PLEASE NOTE: Leaves are an important source for overwintering insects, and many butterflies. To encourage biodiversity in your yard and help insect populations, which are in serious decline, leave leaves wherever possible. Mulch the leaves on the lawn to avoid smothering the lawn, but leave leaves as they fall in perennial beds, under tree canopies, around shrubs, and on ground cover, like pachysandra. 

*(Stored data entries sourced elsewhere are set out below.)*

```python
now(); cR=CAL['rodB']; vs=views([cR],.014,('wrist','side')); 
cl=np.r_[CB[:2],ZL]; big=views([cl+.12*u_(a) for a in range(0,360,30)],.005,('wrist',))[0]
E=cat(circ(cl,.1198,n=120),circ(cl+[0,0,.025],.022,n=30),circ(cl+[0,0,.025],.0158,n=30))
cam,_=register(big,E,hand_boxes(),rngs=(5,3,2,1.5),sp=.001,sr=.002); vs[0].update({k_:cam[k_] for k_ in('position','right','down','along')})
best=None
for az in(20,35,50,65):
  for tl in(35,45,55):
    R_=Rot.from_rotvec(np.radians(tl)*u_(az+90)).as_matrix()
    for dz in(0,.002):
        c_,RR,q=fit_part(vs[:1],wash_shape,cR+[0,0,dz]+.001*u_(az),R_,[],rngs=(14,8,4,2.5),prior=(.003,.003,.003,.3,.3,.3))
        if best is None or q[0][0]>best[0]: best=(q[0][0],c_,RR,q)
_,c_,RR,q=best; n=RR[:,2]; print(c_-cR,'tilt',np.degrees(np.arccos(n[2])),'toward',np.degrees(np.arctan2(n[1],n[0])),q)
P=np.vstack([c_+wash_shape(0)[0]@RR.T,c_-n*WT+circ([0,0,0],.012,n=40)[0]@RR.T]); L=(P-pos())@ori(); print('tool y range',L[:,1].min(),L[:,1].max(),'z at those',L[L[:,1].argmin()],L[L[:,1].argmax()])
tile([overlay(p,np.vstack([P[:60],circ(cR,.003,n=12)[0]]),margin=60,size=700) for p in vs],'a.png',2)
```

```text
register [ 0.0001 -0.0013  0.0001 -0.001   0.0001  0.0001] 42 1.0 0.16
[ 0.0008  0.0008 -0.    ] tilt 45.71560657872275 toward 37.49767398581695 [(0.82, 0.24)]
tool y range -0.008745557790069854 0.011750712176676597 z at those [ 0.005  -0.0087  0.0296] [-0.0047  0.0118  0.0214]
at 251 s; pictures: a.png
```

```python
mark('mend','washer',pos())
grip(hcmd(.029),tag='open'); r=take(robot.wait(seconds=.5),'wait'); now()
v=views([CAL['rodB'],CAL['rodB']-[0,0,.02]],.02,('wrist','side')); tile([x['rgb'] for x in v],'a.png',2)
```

Other Ways to Manage Leaves

Pile the Leaves

Not a fan of the mowing idea?  Pile the leaves somewhere where they won’t be disturbed and leave them alone. It’s best to put them in a spot where they are not too sheltered, as the pile needs to get wet occasionally. After about two years or less, you’ll have rich, crumbly compost, about 1/20 the size of the original leaf pile, ready to add to your flower beds or around your shrubs. You don’t have to use the compost; you can just ignore it and leave it where it is. Raking leaves onto a tarp to move the leaves can be much more efficient than blowing leaves with a leaf blower across a yard. (This will eliminate annoying the neighbors with leaf blower noise and avoid generating toxic fumes and polluting the air with particulate matter.)

Shred Them

To make your pile of leaves decompose more quickly, you can shred the leaves with either a leaf shredder, or a chipper/shredder, which is more expensive, but able to also handle twigs and small branches. You can also pass over leaves with a lawn mower, or put them in a garbage bin and mulch them with a weed whacker. This is really good when you don’t have much space as it will reduce the volume of your leaf pile to about one tenth of its original size. Shredding leaves this way speeds up decomposition: if you do this in the fall, you can expect to have compost by mid-summer the following year.

Contain Them

So you like things to be nice and tidy? No problem. Build a container and compost the leaves. A ring of chicken wire is the simplest leaf container but any containment system works as long as the leaves are exposed to air and water. A container stops the leaves from blowing around and they will slowly decompose and turn into compost. When it’s ready, remove the compost and use it in your garden and wait for the next fall to top up the container.

Vacuum Them

Suitable for small areas, leaf vacuums allow you to gather the leaves and shred them at the same time. Add them to a compost pile, or place them onto perennial beds and around shrubs as protective mulch. This mulch decomposes and enriches the soil.

Use Them As Insulation

You can shred the leaves into small pieces and place them on your flower beds as mulch for winter protection. Or, even better, don’t shred them and just leave them on the flower or vegetable garden beds for the winter. If they haven’t broken down by spring, remove them (piling them in a compost pile) to allow any tender plants to emerge or leave them and they’ll keep weeds down in the growing season. (If you have very tender perennials, which will have trouble emerging through a heavy leaf layer, the leaves will need to be moved. But many tougher perennials just emerge through a light leaf layer with no trouble.)

How to Use Compost

Compost enriches soil — it’s like vitamins, combined with pre- and probiotics for the soil. You can add it to flower and vegetable beds, plant pots, window boxes, around shrubs and trees and as enrichment to grass lawns. More details here.

Toss Them In the Woods

Although it’s better to mulch your leaves, and leave the chopped up leaves on your lawn and flower beds so they can enrich your soil, you can just rake or blow your leaves into the woods – if you have woods. (Be sure not the pile the leaves too deep around the tree trunks in the woods, so spread them around. Too thick a leaf layer may also smother understory trees.) The trees, from which the leaves fell, will thank you as their soil is nourished by the decomposing leaves breaking down into compost, just as nature intended. Please note that using a leaf blower in garden beds is very destructive to topsoil and bad for plants. It is best to remove leaves from flower beds by hand or with a rake.